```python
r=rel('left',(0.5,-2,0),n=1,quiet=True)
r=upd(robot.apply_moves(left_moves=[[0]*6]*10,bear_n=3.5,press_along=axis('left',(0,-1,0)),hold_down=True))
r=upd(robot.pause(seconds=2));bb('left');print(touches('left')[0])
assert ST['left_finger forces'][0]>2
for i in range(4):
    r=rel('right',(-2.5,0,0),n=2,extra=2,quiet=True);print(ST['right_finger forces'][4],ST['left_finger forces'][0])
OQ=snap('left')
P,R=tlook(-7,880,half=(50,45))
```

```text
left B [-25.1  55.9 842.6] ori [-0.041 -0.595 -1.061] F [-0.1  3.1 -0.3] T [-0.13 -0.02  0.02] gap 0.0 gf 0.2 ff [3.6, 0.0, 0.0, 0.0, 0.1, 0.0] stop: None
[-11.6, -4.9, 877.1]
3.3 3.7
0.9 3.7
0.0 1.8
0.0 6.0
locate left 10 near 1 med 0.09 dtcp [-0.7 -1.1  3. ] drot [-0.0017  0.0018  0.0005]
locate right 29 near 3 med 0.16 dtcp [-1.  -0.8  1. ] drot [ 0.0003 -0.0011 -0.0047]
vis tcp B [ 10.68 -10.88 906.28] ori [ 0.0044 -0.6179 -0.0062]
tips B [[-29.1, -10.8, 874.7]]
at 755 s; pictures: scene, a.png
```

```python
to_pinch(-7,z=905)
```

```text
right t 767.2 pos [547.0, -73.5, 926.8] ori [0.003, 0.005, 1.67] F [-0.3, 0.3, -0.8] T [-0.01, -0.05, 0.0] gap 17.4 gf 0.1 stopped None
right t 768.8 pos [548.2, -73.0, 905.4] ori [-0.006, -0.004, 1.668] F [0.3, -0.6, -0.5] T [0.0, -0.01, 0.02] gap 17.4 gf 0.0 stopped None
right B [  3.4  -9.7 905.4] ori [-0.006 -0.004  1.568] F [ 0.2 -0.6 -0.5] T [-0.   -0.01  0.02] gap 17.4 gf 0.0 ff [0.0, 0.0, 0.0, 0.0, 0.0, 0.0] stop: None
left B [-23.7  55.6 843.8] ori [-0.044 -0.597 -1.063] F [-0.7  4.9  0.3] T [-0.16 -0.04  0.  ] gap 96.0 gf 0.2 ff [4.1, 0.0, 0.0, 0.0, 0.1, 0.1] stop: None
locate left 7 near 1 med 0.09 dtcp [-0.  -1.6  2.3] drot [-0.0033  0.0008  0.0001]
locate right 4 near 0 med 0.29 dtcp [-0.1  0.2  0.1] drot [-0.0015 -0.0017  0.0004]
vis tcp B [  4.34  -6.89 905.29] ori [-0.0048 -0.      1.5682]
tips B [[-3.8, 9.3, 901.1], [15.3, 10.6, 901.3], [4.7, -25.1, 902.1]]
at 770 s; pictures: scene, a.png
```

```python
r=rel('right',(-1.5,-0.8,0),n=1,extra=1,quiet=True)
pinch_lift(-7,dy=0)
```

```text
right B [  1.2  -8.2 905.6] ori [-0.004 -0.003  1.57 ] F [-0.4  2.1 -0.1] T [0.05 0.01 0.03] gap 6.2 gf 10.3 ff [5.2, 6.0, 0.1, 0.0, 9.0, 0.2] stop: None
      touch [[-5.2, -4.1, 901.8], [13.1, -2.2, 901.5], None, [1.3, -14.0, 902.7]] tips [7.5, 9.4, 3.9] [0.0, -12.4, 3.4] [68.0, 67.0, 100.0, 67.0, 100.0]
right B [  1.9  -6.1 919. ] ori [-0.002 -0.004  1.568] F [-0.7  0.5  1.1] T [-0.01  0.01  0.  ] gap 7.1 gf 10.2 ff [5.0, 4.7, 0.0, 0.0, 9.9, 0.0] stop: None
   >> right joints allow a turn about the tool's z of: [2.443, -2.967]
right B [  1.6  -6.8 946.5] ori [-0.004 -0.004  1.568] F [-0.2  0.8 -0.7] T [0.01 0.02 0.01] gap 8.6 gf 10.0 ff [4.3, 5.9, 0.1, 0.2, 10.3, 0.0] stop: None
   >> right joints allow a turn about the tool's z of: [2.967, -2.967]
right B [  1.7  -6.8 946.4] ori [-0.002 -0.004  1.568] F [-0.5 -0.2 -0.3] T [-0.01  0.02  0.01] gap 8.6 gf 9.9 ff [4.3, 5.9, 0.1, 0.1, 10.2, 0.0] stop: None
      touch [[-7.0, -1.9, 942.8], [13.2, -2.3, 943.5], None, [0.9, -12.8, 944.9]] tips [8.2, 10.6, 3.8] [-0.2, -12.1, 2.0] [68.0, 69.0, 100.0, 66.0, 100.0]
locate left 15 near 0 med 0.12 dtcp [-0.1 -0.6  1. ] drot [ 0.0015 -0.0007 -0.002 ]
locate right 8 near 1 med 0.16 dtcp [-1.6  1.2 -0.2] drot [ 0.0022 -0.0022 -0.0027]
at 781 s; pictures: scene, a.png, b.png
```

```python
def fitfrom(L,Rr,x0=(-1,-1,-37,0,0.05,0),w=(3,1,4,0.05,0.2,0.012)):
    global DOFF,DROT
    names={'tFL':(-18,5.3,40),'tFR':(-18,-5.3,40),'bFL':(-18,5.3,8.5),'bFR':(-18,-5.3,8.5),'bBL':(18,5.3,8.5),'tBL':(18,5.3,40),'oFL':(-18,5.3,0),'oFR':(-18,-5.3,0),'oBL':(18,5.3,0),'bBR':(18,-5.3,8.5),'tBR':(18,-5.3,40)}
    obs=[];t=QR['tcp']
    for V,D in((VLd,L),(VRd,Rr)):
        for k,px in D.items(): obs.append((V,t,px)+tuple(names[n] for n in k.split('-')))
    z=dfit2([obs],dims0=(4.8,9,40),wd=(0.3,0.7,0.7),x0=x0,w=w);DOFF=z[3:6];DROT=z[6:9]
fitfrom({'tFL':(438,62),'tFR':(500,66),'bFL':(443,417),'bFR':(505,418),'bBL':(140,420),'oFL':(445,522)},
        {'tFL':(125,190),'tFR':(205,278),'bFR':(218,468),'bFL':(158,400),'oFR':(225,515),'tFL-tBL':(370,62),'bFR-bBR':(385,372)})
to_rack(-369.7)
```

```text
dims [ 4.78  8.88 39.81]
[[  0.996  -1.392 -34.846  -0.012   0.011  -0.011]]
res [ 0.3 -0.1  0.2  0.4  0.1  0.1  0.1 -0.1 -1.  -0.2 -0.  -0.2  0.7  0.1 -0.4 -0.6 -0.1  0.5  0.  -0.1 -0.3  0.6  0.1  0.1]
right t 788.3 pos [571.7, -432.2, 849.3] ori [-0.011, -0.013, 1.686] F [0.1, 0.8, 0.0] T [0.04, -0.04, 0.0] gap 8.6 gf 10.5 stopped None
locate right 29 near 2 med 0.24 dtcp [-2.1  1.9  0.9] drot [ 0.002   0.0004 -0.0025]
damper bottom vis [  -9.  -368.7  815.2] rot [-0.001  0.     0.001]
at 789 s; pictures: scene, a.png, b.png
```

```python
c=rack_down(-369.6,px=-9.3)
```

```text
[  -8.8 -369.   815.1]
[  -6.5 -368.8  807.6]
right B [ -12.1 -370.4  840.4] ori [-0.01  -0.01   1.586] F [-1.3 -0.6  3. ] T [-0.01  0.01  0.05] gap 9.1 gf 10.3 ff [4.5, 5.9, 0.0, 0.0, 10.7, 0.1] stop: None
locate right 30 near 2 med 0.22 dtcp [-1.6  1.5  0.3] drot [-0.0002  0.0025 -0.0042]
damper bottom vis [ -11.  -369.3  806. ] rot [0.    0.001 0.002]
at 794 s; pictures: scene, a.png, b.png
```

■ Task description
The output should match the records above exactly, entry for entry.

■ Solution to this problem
```python
r=rel('left',(0.5,-2,0),n=1,quiet=True)
r=upd(robot.apply_moves(left_moves=[[0]*6]*10,bear_n=3.5,press_along=axis('left',(0,-1,0)),hold_down=True))
r=upd(robot.pause(seconds=2));bb('left');print(touches('left')[0])
assert ST['left_finger forces'][0]>2
for i in range(4):
    r=rel('right',(-2.5,0,0),n=2,extra=2,quiet=True);print(ST['right_finger forces'][4],ST['left_finger forces'][0])
OQ=snap('left')
P,R=tlook(-7,880,half=(50,45))
```

```text
left B [-25.1  55.9 842.6] ori [-0.041 -0.595 -1.061] F [-0.1  3.1 -0.3] T [-0.13 -0.02  0.02] gap 0.0 gf 0.2 ff [3.6, 0.0, 0.0, 0.0, 0.1, 0.0] stop: None
[-11.6, -4.9, 877.1]
3.3 3.7
0.9 3.7
0.0 1.8
0.0 6.0
locate left 10 near 1 med 0.09 dtcp [-0.7 -1.1  3. ] drot [-0.0017  0.0018  0.0005]
locate right 29 near 3 med 0.16 dtcp [-1.  -0.8  1. ] drot [ 0.0003 -0.0011 -0.0047]
vis tcp B [ 10.68 -10.88 906.28] ori [ 0.0044 -0.6179 -0.0062]
tips B [[-29.1, -10.8, 874.7]]
at 755 s; pictures: scene, a.png
```

```python
to_pinch(-7,z=905)
```

```text
right t 767.2 pos [547.0, -73.5, 926.8] ori [0.003, 0.005, 1.67] F [-0.3, 0.3, -0.8] T [-0.01, -0.05, 0.0] gap 17.4 gf 0.1 stopped None
right t 768.8 pos [548.2, -73.0, 905.4] ori [-0.006, -0.004, 1.668] F [0.3, -0.6, -0.5] T [0.0, -0.01, 0.02] gap 17.4 gf 0.0 stopped None
right B [  3.4  -9.7 905.4] ori [-0.006 -0.004  1.568] F [ 0.2 -0.6 -0.5] T [-0.   -0.01  0.02] gap 17.4 gf 0.0 ff [0.0, 0.0, 0.0, 0.0, 0.0, 0.0] stop: None
left B [-23.7  55.6 843.8] ori [-0.044 -0.597 -1.063] F [-0.7  4.9  0.3] T [-0.16 -0.04  0.  ] gap 96.0 gf 0.2 ff [4.1, 0.0, 0.0, 0.0, 0.1, 0.1] stop: None
locate left 7 near 1 med 0.09 dtcp [-0.  -1.6  2.3] drot [-0.0033  0.0008  0.0001]
locate right 4 near 0 med 0.29 dtcp [-0.1  0.2  0.1] drot [-0.0015 -0.0017  0.0004]
vis tcp B [  4.34  -6.89 905.29] ori [-0.0048 -0.      1.5682]
tips B [[-3.8, 9.3, 901.1], [15.3, 10.6, 901.3], [4.7, -25.1, 902.1]]
at 770 s; pictures: scene, a.png
```

```python
r=rel('right',(-1.5,-0.8,0),n=1,extra=1,quiet=True)
pinch_lift(-7,dy=0)
```

```text
right B [  1.2  -8.2 905.6] ori [-0.004 -0.003  1.57 ] F [-0.4  2.1 -0.1] T [0.05 0.01 0.03] gap 6.2 gf 10.3 ff [5.2, 6.0, 0.1, 0.0, 9.0, 0.2] stop: None
      touch [[-5.2, -4.1, 901.8], [13.1, -2.2, 901.5], None, [1.3, -14.0, 902.7]] tips [7.5, 9.4, 3.9] [0.0, -12.4, 3.4] [68.0, 67.0, 100.0, 67.0, 100.0]
right B [  1.9  -6.1 919. ] ori [-0.002 -0.004  1.568] F [-0.7  0.5  1.1] T [-0.01  0.01  0.  ] gap 7.1 gf 10.2 ff [5.0, 4.7, 0.0, 0.0, 9.9, 0.0] stop: None
   >> right joints allow a turn about the tool's z of: [2.443, -2.967]
right B [  1.6  -6.8 946.5] ori [-0.004 -0.004  1.568] F [-0.2  0.8 -0.7] T [0.01 0.02 0.01] gap 8.6 gf 10.0 ff [4.3, 5.9, 0.1, 0.2, 10.3, 0.0] stop: None
   >> right joints allow a turn about the tool's z of: [2.967, -2.967]
right B [  1.7  -6.8 946.4] ori [-0.002 -0.004  1.568] F [-0.5 -0.2 -0.3] T [-0.01  0.02  0.01] gap 8.6 gf 9.9 ff [4.3, 5.9, 0.1, 0.1, 10.2, 0.0] stop: None
      touch [[-7.0, -1.9, 942.8], [13.2, -2.3, 943.5], None, [0.9, -12.8, 944.9]] tips [8.2, 10.6, 3.8] [-0.2, -12.1, 2.0] [68.0, 69.0, 100.0, 66.0, 100.0]
locate left 15 near 0 med 0.12 dtcp [-0.1 -0.6  1. ] drot [ 0.0015 -0.0007 -0.002 ]
locate right 8 near 1 med 0.16 dtcp [-1.6  1.2 -0.2] drot [ 0.0022 -0.0022 -0.0027]
at 781 s; pictures: scene, a.png, b.png
```

```python
def fitfrom(L,Rr,x0=(-1,-1,-37,0,0.05,0),w=(3,1,4,0.05,0.2,0.012)):
    global DOFF,DROT
    names={'tFL':(-18,5.3,40),'tFR':(-18,-5.3,40),'bFL':(-18,5.3,8.5),'bFR':(-18,-5.3,8.5),'bBL':(18,5.3,8.5),'tBL':(18,5.3,40),'oFL':(-18,5.3,0),'oFR':(-18,-5.3,0),'oBL':(18,5.3,0),'bBR':(18,-5.3,8.5),'tBR':(18,-5.3,40)}
    obs=[];t=QR['tcp']
    for V,D in((VLd,L),(VRd,Rr)):
        for k,px in D.items(): obs.append((V,t,px)+tuple(names[n] for n in k.split('-')))
    z=dfit2([obs],dims0=(4.8,9,40),wd=(0.3,0.7,0.7),x0=x0,w=w);DOFF=z[3:6];DROT=z[6:9]
fitfrom({'tFL':(438,62),'tFR':(500,66),'bFL':(443,417),'bFR':(505,418),'bBL':(140,420),'oFL':(445,522)},
        {'tFL':(125,190),'tFR':(205,278),'bFR':(218,468),'bFL':(158,400),'oFR':(225,515),'tFL-tBL':(370,62),'bFR-bBR':(385,372)})
to_rack(-369.7)
```

```text
dims [ 4.78  8.88 39.81]
[[  0.996  -1.392 -34.846  -0.012   0.011  -0.011]]
res [ 0.3 -0.1  0.2  0.4  0.1  0.1  0.1 -0.1 -1.  -0.2 -0.  -0.2  0.7  0.1 -0.4 -0.6 -0.1  0.5  0.  -0.1 -0.3  0.6  0.1  0.1]
right t 788.3 pos [571.7, -432.2, 849.3] ori [-0.011, -0.013, 1.686] F [0.1, 0.8, 0.0] T [0.04, -0.04, 0.0] gap 8.6 gf 10.5 stopped None
locate right 29 near 2 med 0.24 dtcp [-2.1  1.9  0.9] drot [ 0.002   0.0004 -0.0025]
damper bottom vis [  -9.  -368.7  815.2] rot [-0.001  0.     0.001]
at 789 s; pictures: scene, a.png, b.png
```

```python
c=rack_down(-369.6,px=-9.3)
```

```text
[  -8.8 -369.   815.1]
[  -6.5 -368.8  807.6]
right B [ -12.1 -370.4  840.4] ori [-0.01  -0.01   1.586] F [-1.3 -0.6  3. ] T [-0.01  0.01  0.05] gap 9.1 gf 10.3 ff [4.5, 5.9, 0.0, 0.0, 10.7, 0.1] stop: None
locate right 30 near 2 med 0.22 dtcp [-1.6  1.5  0.3] drot [-0.0002  0.0025 -0.0042]
damper bottom vis [ -11.  -369.3  806. ] rot [0.    0.001 0.002]
at 794 s; pictures: scene, a.png, b.png
```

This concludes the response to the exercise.